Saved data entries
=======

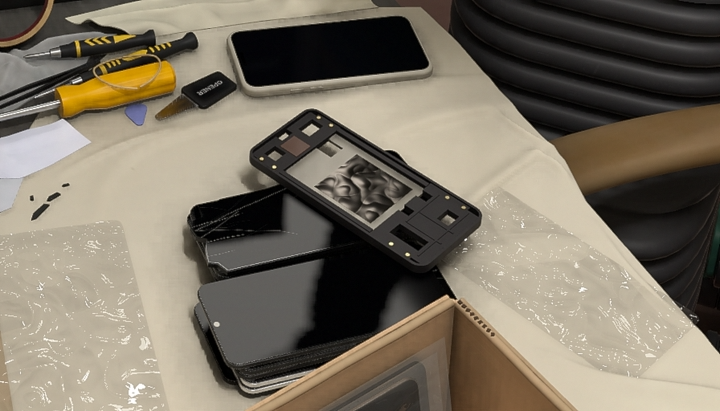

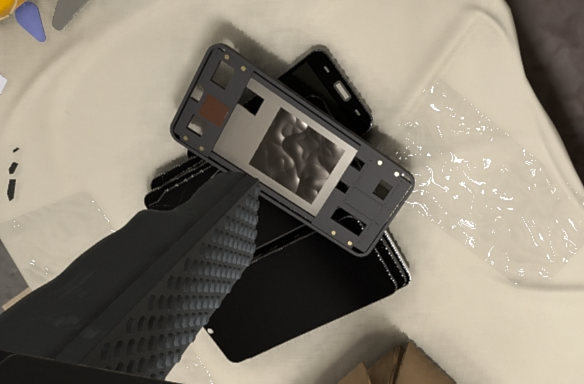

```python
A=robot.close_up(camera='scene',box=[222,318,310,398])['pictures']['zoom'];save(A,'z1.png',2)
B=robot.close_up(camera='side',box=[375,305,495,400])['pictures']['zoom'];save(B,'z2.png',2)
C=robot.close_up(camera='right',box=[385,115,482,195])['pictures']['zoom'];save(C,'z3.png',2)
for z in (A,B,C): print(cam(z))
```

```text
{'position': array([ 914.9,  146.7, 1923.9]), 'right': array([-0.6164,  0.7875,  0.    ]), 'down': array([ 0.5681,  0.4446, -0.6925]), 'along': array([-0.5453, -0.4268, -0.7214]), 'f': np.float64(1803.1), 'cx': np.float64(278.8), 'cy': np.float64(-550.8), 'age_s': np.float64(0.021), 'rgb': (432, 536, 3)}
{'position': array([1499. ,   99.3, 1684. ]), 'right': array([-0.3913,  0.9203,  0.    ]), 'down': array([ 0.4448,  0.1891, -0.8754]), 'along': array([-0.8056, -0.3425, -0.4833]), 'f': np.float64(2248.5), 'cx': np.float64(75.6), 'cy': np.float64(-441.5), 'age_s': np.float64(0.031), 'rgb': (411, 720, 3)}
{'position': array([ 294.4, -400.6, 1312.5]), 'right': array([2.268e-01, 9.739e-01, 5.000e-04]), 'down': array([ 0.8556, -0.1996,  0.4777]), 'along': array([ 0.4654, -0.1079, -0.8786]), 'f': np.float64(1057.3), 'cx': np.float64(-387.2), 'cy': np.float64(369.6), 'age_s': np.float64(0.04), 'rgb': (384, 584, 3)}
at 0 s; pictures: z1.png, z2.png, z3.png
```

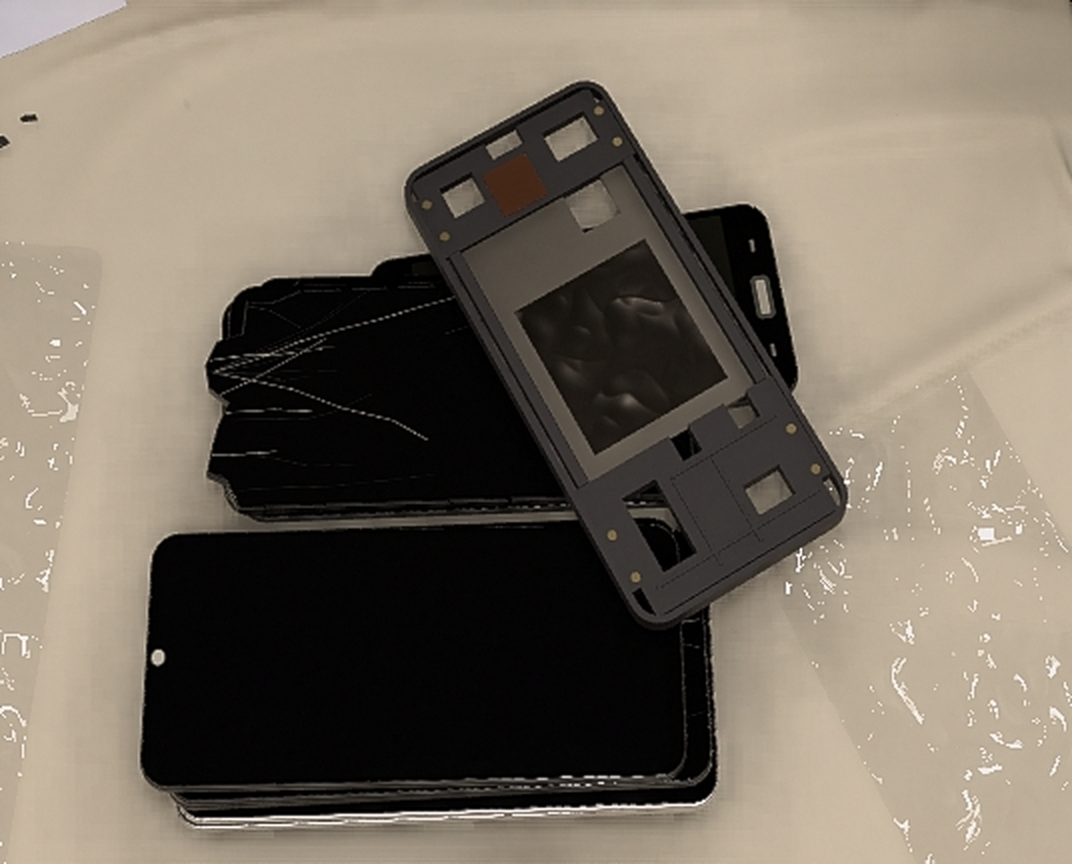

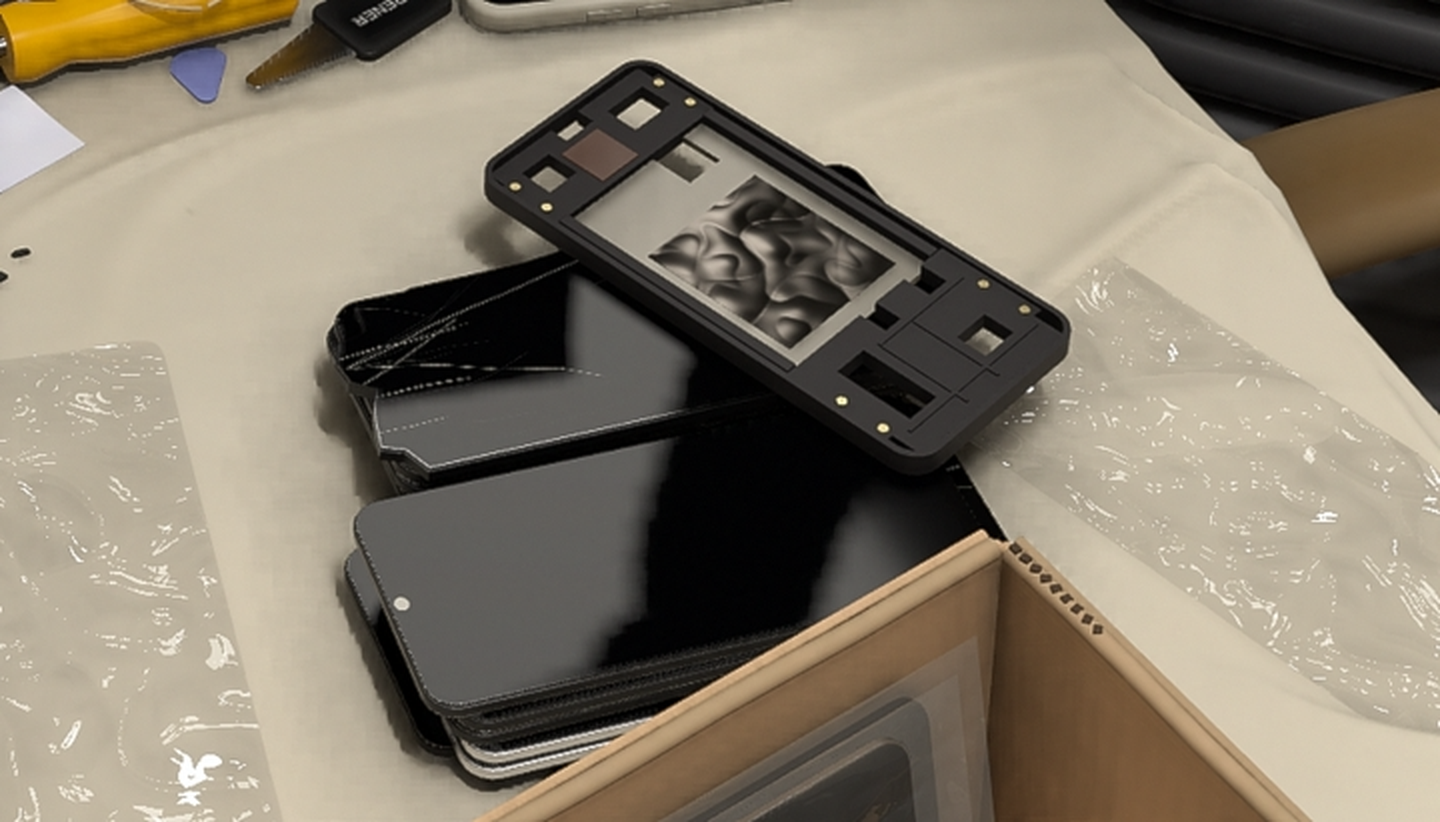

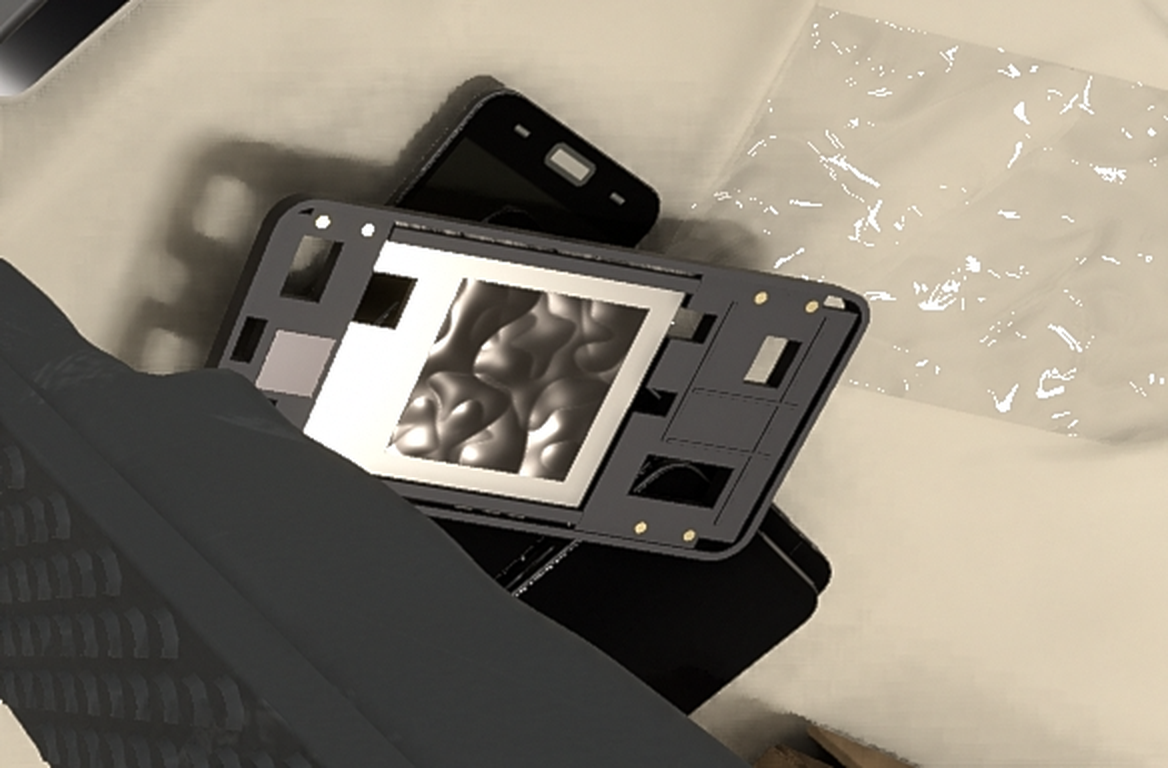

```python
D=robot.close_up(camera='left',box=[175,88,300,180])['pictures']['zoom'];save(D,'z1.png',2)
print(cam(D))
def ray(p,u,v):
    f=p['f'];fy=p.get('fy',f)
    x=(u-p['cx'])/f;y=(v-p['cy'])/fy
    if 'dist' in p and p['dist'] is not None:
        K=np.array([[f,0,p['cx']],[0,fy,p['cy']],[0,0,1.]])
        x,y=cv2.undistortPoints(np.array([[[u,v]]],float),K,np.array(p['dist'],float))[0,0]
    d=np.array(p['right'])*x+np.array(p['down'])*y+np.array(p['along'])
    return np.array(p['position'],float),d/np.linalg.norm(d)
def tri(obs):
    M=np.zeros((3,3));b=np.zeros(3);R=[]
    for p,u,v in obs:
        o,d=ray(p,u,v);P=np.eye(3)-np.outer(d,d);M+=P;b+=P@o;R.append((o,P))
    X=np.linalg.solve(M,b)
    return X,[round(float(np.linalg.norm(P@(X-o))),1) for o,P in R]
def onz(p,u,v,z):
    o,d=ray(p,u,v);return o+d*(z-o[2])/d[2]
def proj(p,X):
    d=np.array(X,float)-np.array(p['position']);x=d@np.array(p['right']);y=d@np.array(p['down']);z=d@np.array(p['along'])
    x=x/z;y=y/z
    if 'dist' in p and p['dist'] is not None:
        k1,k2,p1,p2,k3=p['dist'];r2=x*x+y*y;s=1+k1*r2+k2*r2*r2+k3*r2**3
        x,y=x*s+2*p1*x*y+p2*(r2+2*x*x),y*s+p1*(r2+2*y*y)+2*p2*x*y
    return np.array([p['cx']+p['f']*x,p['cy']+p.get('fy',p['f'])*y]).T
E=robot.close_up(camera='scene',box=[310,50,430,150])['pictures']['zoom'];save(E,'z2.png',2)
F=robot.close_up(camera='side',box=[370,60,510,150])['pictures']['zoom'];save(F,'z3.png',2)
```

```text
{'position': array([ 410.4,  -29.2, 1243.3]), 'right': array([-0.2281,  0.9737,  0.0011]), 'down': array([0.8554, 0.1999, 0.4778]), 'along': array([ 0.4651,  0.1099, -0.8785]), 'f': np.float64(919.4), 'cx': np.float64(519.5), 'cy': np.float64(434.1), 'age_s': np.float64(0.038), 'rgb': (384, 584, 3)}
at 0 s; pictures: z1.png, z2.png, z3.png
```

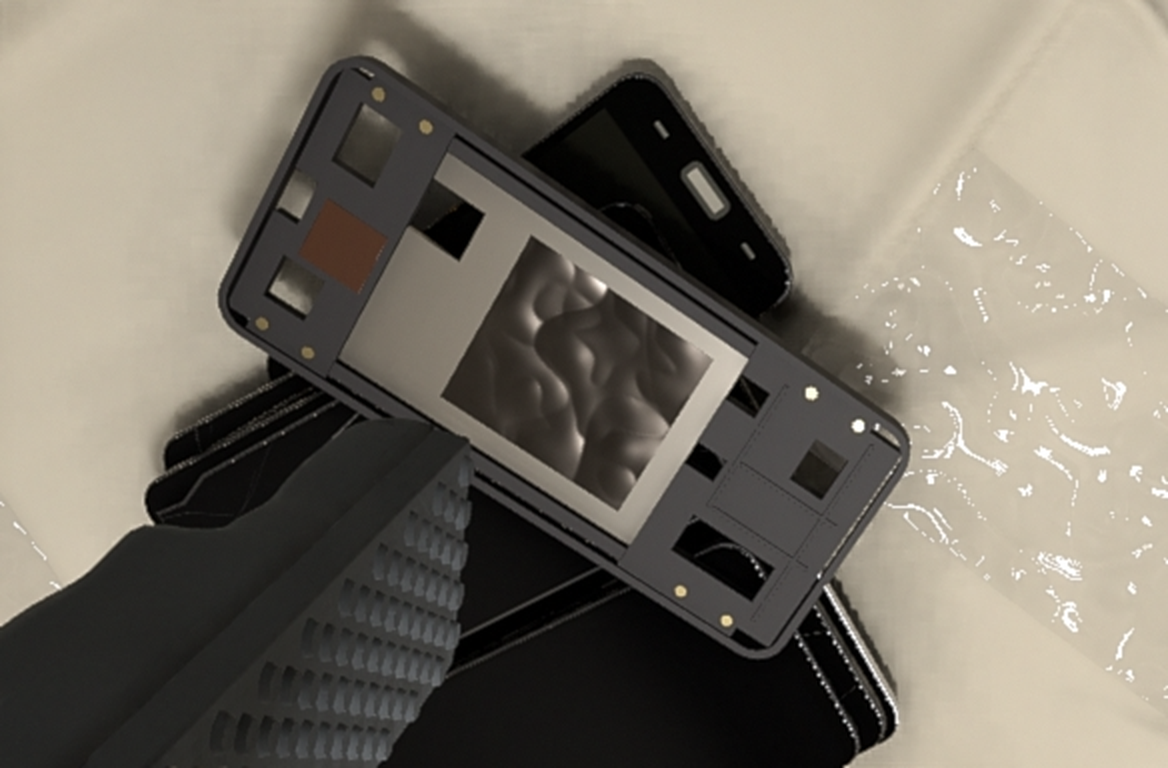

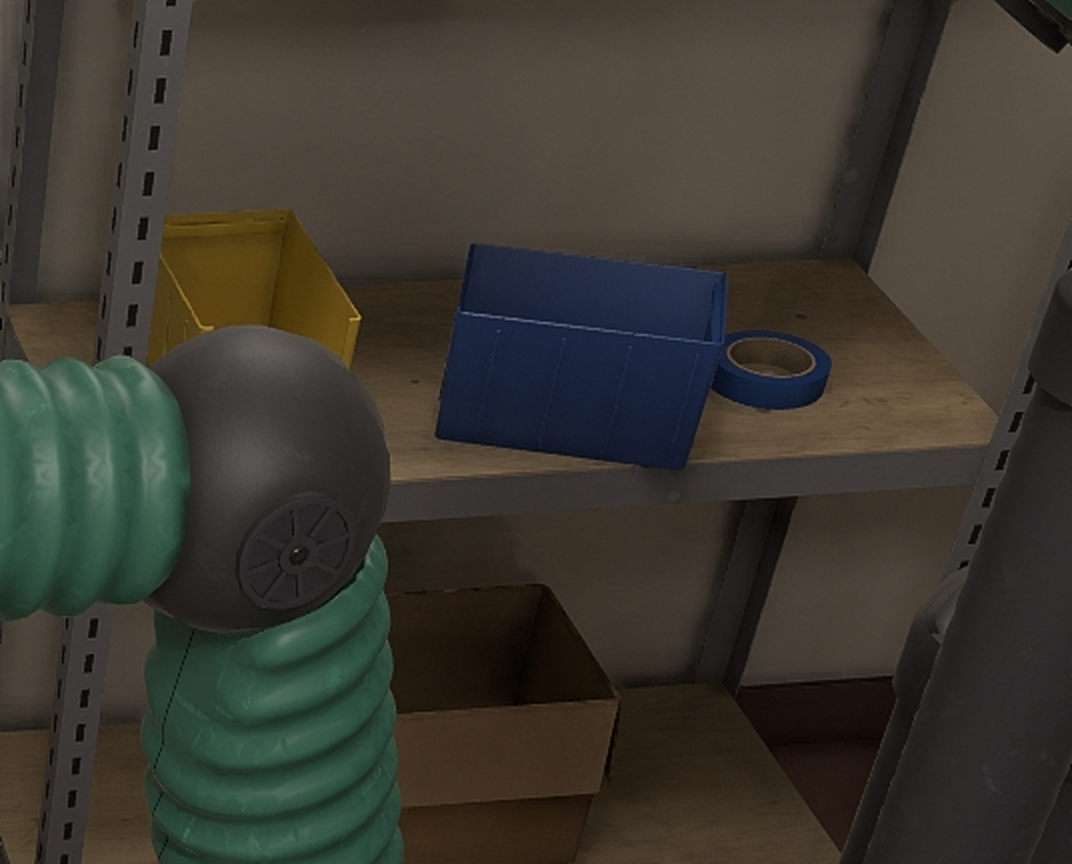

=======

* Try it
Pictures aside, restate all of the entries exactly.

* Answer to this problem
```python
A=robot.close_up(camera='scene',box=[222,318,310,398])['pictures']['zoom'];save(A,'z1.png',2)
B=robot.close_up(camera='side',box=[375,305,495,400])['pictures']['zoom'];save(B,'z2.png',2)
C=robot.close_up(camera='right',box=[385,115,482,195])['pictures']['zoom'];save(C,'z3.png',2)
for z in (A,B,C): print(cam(z))
```

```text
{'position': array([ 914.9,  146.7, 1923.9]), 'right': array([-0.6164,  0.7875,  0.    ]), 'down': array([ 0.5681,  0.4446, -0.6925]), 'along': array([-0.5453, -0.4268, -0.7214]), 'f': np.float64(1803.1), 'cx': np.float64(278.8), 'cy': np.float64(-550.8), 'age_s': np.float64(0.021), 'rgb': (432, 536, 3)}
{'position': array([1499. ,   99.3, 1684. ]), 'right': array([-0.3913,  0.9203,  0.    ]), 'down': array([ 0.4448,  0.1891, -0.8754]), 'along': array([-0.8056, -0.3425, -0.4833]), 'f': np.float64(2248.5), 'cx': np.float64(75.6), 'cy': np.float64(-441.5), 'age_s': np.float64(0.031), 'rgb': (411, 720, 3)}
{'position': array([ 294.4, -400.6, 1312.5]), 'right': array([2.268e-01, 9.739e-01, 5.000e-04]), 'down': array([ 0.8556, -0.1996,  0.4777]), 'along': array([ 0.4654, -0.1079, -0.8786]), 'f': np.float64(1057.3), 'cx': np.float64(-387.2), 'cy': np.float64(369.6), 'age_s': np.float64(0.04), 'rgb': (384, 584, 3)}
at 0 s; pictures: z1.png, z2.png, z3.png
```




```python
D=robot.close_up(camera='left',box=[175,88,300,180])['pictures']['zoom'];save(D,'z1.png',2)
print(cam(D))
def ray(p,u,v):
    f=p['f'];fy=p.get('fy',f)
    x=(u-p['cx'])/f;y=(v-p['cy'])/fy
    if 'dist' in p and p['dist'] is not None:
        K=np.array([[f,0,p['cx']],[0,fy,p['cy']],[0,0,1.]])
        x,y=cv2.undistortPoints(np.array([[[u,v]]],float),K,np.array(p['dist'],float))[0,0]
    d=np.array(p['right'])*x+np.array(p['down'])*y+np.array(p['along'])
    return np.array(p['position'],float),d/np.linalg.norm(d)
def tri(obs):
    M=np.zeros((3,3));b=np.zeros(3);R=[]
    for p,u,v in obs:
        o,d=ray(p,u,v);P=np.eye(3)-np.outer(d,d);M+=P;b+=P@o;R.append((o,P))
    X=np.linalg.solve(M,b)
    return X,[round(float(np.linalg.norm(P@(X-o))),1) for o,P in R]
def onz(p,u,v,z):
    o,d=ray(p,u,v);return o+d*(z-o[2])/d[2]
def proj(p,X):
    d=np.array(X,float)-np.array(p['position']);x=d@np.array(p['right']);y=d@np.array(p['down']);z=d@np.array(p['along'])
    x=x/z;y=y/z
    if 'dist' in p and p['dist'] is not None:
        k1,k2,p1,p2,k3=p['dist'];r2=x*x+y*y;s=1+k1*r2+k2*r2*r2+k3*r2**3
        x,y=x*s+2*p1*x*y+p2*(r2+2*x*x),y*s+p1*(r2+2*y*y)+2*p2*x*y
    return np.array([p['cx']+p['f']*x,p['cy']+p.get('fy',p['f'])*y]).T
E=robot.close_up(camera='scene',box=[310,50,430,150])['pictures']['zoom'];save(E,'z2.png',2)
F=robot.close_up(camera='side',box=[370,60,510,150])['pictures']['zoom'];save(F,'z3.png',2)
```

```text
{'position': array([ 410.4,  -29.2, 1243.3]), 'right': array([-0.2281,  0.9737,  0.0011]), 'down': array([0.8554, 0.1999, 0.4778]), 'along': array([ 0.4651,  0.1099, -0.8785]), 'f': np.float64(919.4), 'cx': np.float64(519.5), 'cy': np.float64(434.1), 'age_s': np.float64(0.038), 'rgb': (384, 584, 3)}
at 0 s; pictures: z1.png, z2.png, z3.png
```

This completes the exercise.